The poor stability of nanograins in metals, characterized as a strong tendency to coarsen at much lower temperatures compared with their coarse grain counterpart, has become a major bottleneck restricting the preparation and application of nanograined metals.

The traditional methods for stabilizing nanograins are mainly to reduce grain boundary energy or pin the grain boundary through alloying. However, the grain size of pure metals prepared by severe plastic deformation (such as equal-channel angular pressing, etc.) is usually in submicron scale, and it is difficult to activate the grain boundary relaxation mechanism during processing.

In a study published in Science Advances, Prof. LI Xiuyan's group from Institute of Metal Research (IMR) of the Chinese Academy of Sciences found that annealing twins can be introduced by a new approach of rapid heating in nanograined copper, resulting in thermally-induced grain boundary relaxation and improving the thermal stability of the nanograins. Generally, the temperature for grain coarsening (~393 K) in unstable nanograins is usually lower than that for annealing twinning (473-523 K).

Based on the Kissinger effect, the researchers proposed that the grain coarsening temperature can be promoted obviously by increasing heating rate, while the formation of annealing twins is little dependent on heating rate, which provides a potential to initiate annealing twinning before grain coarsening.
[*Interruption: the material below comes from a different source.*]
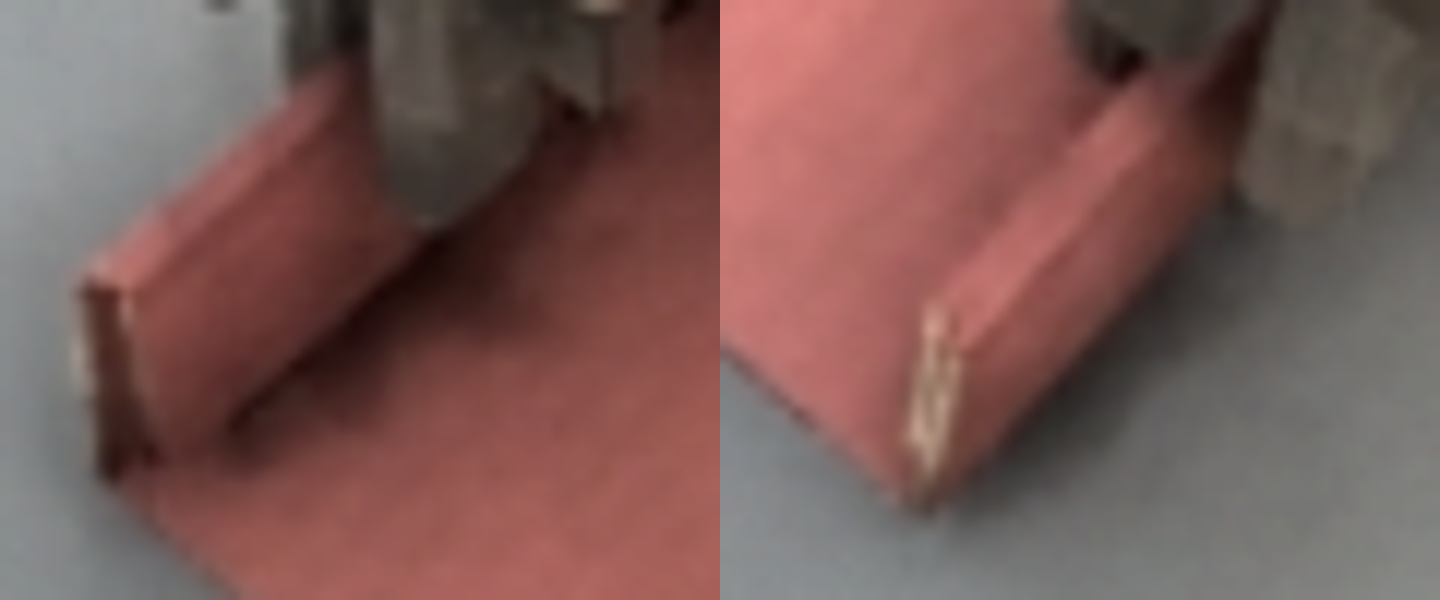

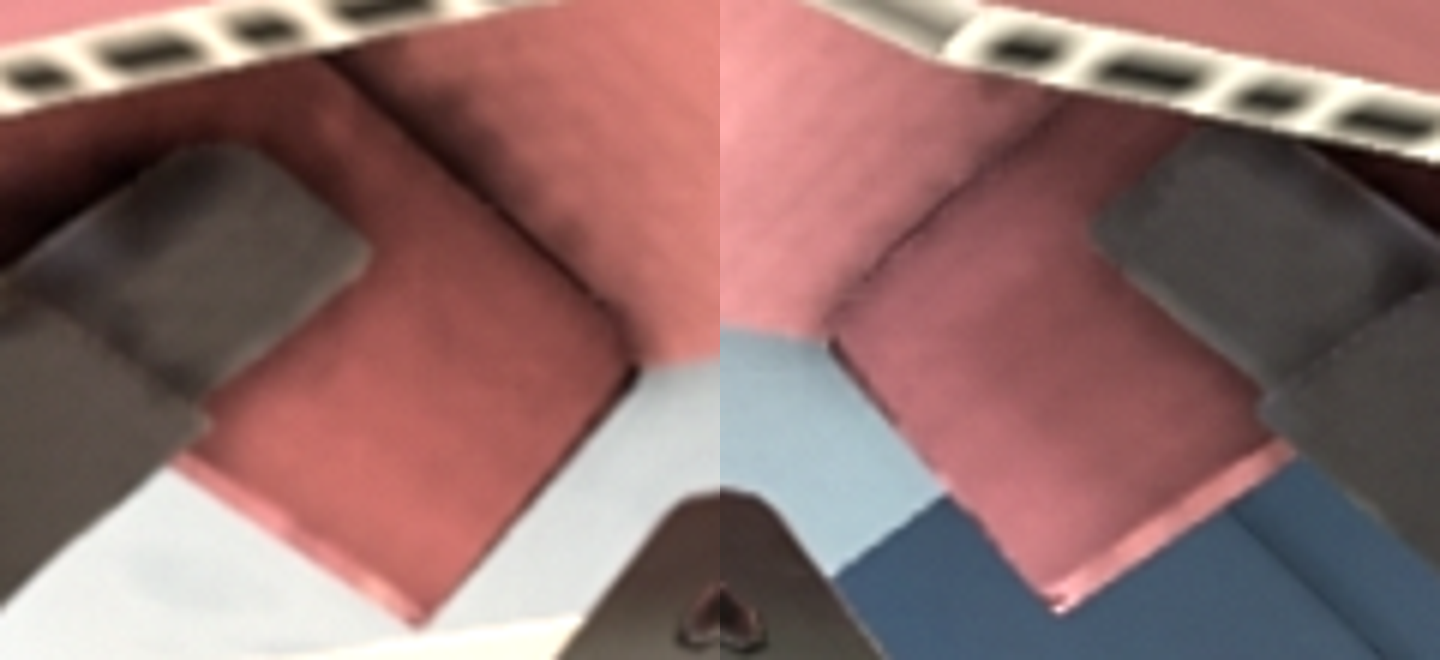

In the experiment, the pure Cu with a grain size of about 80 nm was rapidly heated to 523 K at a rate of 160 K / min and then cooled. The grain size did not change significantly after heating, but the number of twins increased remarkably, leading to grain boundary relaxation. After rapid heating, the apparent grain coarsening temperature of grains increased from 393 K to above 773 K.

The approach of thermally-induced grain boundary relaxation can be used to improve the stability of submicron grains and nanograins produced from severe plastic deformation, which is of great significance for the development of highly stable nanomaterials and the promotion of nanomaterials application.

Systematic works on stability of nanograined metals have been conducted at Shenyang National Laboratory for Materials Science of IMR. In 2018, the researchers discovered the abnormal grain size dependence of thermal stability in nanograined pure copper and pure nickel produced from plastic deformation (Science). As grain size is below a critical size, the dominated deformation mechanism of material changes from full dislocations activities to partial dislocations activities, leading to grain boundary relaxation, which promotes the thermal stability of nanograins. Subsequently, the grain size dependence of mechanical stability in nanograined metals were also revealed (Phys. Rev. Lett.), which is highlighted by Science entitled "A size limit for softening" (Science).